米非営利団体「人口問題研究所」のスティーブン・モシャー所長は2019年6月のインタビューで「1960年代から党高官は若者の輸血で延命し、80年代に臓器移植に転換した。中国の臓器移植は当初から指導者層の延命が目的だった」と指摘。「死刑囚の臓器が党高官と適合すると、後頭部を銃撃した後、息のあるうちに臓器を摘出する手法が取られた」と証言している。
聶樹斌事件
1995年に冤罪で処刑された聶樹斌事件は、臓器移植疑惑と深く結びついている。

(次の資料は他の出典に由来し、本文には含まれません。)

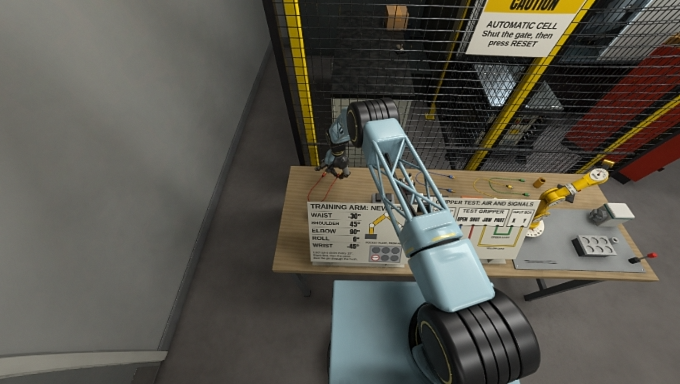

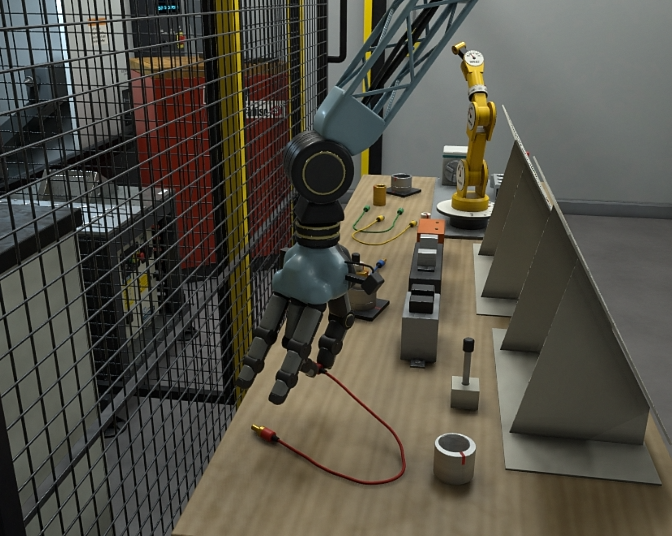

2016年に最高裁が冤罪を認定した後、元弁護士の李荘が「聶の臓器は現在も生存している可能性がある」と発言。外交官の章含之が1995年と2002年に腎臓移植を受けた事実から、両者の関連が噂されている。章の娘・洪晃は「臓器源の詳細は知りたくなかった」と南都週刊誌で述べている。
法輪功弾圧との時期的符合
「981工程」のデータによれば、2000年以降に党指導者の平均寿命が欧米を圧倒的に上回り始めた。この時期は1999年に始まった法輪功弾圧と臓器摘取が本格化した時期と完全に一致する。
カナダ元外交官デイヴィッド・キルガー氏と人権弁護士デイヴィッド・マタス氏は「法輪功学習者からの大規模な臓器摘取が継続している」と報告。米専門家イーサン・ガットマン氏も著書『大虐殺(The Slaughter: Mass Killings, Organ Harvesting, and China’s Secret Solution to Its Dissident Problem SLAUGHTER)
』で「少なくとも6.4万人の法輪功練習者が臓器摘取の犠牲者」と指摘した。
2019年、ロンドンで開催された「中国法廷」は「ウイグル族と法輪功学習者に対する人道に対する罪が認定され、臓器摘出が現在も継続している」との判決を下した。特に「法輪功学習者が主要な臓器供給源」と明記している点が注目される。